Rebeca Pal

Este fin de semana tuve una experiencia que me hizo reflexionar sobre los cambios que sufre el planeta, y en lo afortunada que me siento por poder contarlo sin ningún rasguño.

Se acercaban las fiestas del Pilar en España, y mi esposo y yo decimos desconectar e ir a Coimbra, Portugal. Encontré una promoción que no quise dejar pasar por alto, y menos porque Coimbra está cerca de Oporto. En un fin de semana visitaríamos dos ciudades diferentes.

El sábado por la mañana fuimos a visitar un museo y las ruinas romanas de Coimbra, después nos subimos al coche y fuimos directo a Oporto. Una vez que llegamos ahí, comimos y caminamos por toda la ciudad. Vimos que el cielo se nubló y el viento era persistente, pero nada que nos preocupara, llevábamos paraguas. La madre de mi esposo lo llamó para decirle que en las noticias estaban avisando que, según el Centro Nacional de Huracanes de Estados Unidos y la Agencia Estatal de Meteorología española, el huracán Leslie (después convertido en tormenta tropical) entraría por Figueira da Foz, a unos 200 kilómetros al norte de Lisboa. Pero no nos preocupamos, Lisboa no está cerca así que la tormenta tampoco…, qué ilusos.

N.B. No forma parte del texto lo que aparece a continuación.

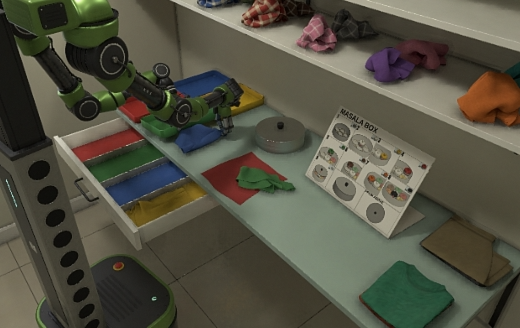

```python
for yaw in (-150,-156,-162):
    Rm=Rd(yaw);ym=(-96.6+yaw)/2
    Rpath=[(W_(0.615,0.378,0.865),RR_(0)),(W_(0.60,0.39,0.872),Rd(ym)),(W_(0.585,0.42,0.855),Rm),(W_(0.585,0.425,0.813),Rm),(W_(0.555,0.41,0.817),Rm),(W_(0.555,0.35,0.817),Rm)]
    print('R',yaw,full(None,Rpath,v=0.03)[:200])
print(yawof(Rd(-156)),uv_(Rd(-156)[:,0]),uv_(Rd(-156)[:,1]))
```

De regreso por la carretera notamos que el viento movía el coche, como si un gigante invisible nos diera constantes y fuertes empujones. Viento, sólo era eso, pero no. El gigante invisible empezó a tirar los árboles que nos rodeaban y vimos cómo un espectacular voló por el aire, como si fuera de papel. Troncos enormes con raíces gruesas fueron arrancados del suelo, y algunos techos, inevitablemente, se derrumbaron. Se fue la luz y ante la caída de dos árboles que atravesaron la autopista, y el esfuerzo constante pero sin resultado de los bomberos, pensamos que jamás llegaríamos a Coimbra. Más de dos horas después, el gigante invisible nos dejó llegar al hotel, pero no sin hacernos ver sus destrozos. Los tejados cayeron, afilados por la gravedad, sobre los coches, abollándolos y rompiendo los parabrisas. Había hojas por doquier, un árbol que al caer tapó una de las entradas al estacionamiento del hotel y un ambiente lleno de miedo e incertidumbre.

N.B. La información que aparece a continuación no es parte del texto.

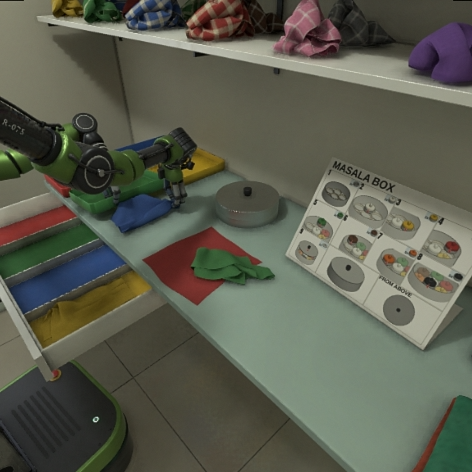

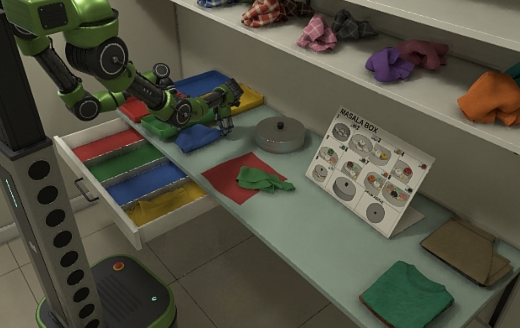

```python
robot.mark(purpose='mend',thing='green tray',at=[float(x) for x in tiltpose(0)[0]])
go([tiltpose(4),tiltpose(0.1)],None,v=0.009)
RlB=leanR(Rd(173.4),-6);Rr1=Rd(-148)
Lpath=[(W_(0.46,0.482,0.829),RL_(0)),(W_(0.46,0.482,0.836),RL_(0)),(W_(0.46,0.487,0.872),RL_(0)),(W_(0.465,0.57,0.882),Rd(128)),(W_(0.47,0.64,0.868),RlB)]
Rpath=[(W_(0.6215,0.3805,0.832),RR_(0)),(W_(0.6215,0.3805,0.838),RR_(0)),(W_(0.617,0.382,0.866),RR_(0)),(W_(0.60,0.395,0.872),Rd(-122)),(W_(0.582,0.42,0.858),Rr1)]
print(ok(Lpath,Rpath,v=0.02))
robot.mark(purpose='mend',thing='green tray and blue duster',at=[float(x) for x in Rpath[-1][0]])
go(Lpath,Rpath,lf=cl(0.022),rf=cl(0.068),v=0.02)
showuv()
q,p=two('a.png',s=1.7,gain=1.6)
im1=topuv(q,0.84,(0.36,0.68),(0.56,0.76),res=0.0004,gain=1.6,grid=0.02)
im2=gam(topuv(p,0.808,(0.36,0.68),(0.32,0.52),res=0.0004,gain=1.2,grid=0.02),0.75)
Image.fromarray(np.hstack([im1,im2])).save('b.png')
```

Al día siguiente nos enteramos que fue la peor tempestad que ha azotado Portugal desde 1842, con vientos de hasta 176 kilómetros por hora. Se cancelaron 29 vuelos en los aeropuertos de Lisboa y Madeira, y otros 12 en Oporto. La fuerza con la que llegó a Portugal, obligó a que se cortara el suministro eléctrico de más de quince mil viviendas. El distrito más afectado fue el de Coimbra, después el distrito de Leira y las afueras de Lisboa.

Mientras desayunábamos, dos familias que iban con niños, comentaban lo difícil que fue calmarlos por todo el ruido que los destrozos produjeron. He de decir que ellos, por fortuna, se encontraban en la habitación del hotel cuando lo peor estaba ocurriendo. Lo que me molestó fue que una de las madres dijo: “¿Qué planeta les espera a nuestros hijos? El comentario me irritó porque la pregunta debería ser, ¿qué hijos le estamos dejando al planeta?

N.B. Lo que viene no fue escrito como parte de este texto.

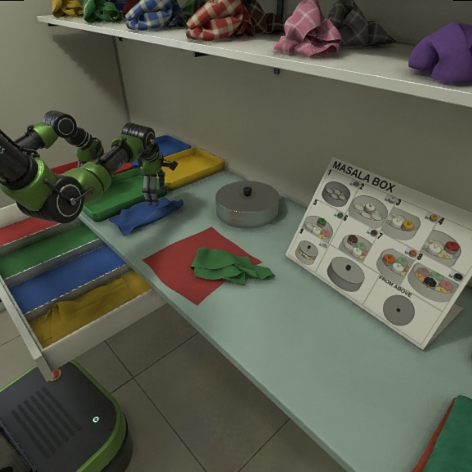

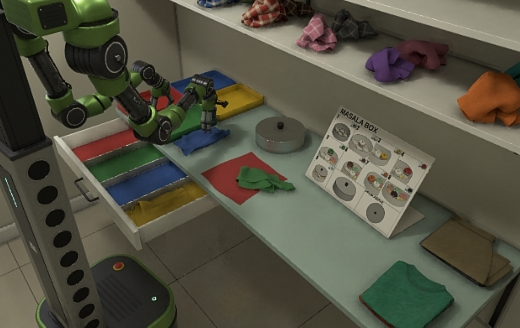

El lunes supe que Leslie pasó por España y llegó al sur de Francia, provocando destrozos materiales y, por desgracia, pérdidas humanas. Confirmaron que las tormentas ahora serán más constantes debido al cambio climático. Bueno…, hasta Donald Trump ya confesó que empieza a creer en él.

Yo no creo que el cambio climático sea una mentira y no, no está en mis manos la solución, sin embargo, creo que pequeños pero importantes cambios que hago en casa y en mis hábitos, pueden llegar a generar una diferencia. Los gobiernos no nos van a reponer lo perdido, ya lo hemos visto con el terremoto del pasado 19 de septiembre, varios afectados siguen sin casa.

Espero que no olvidemos y que actuemos antes de que sea tarde, porque la naturaleza no olvida y la factura a pagar llegará.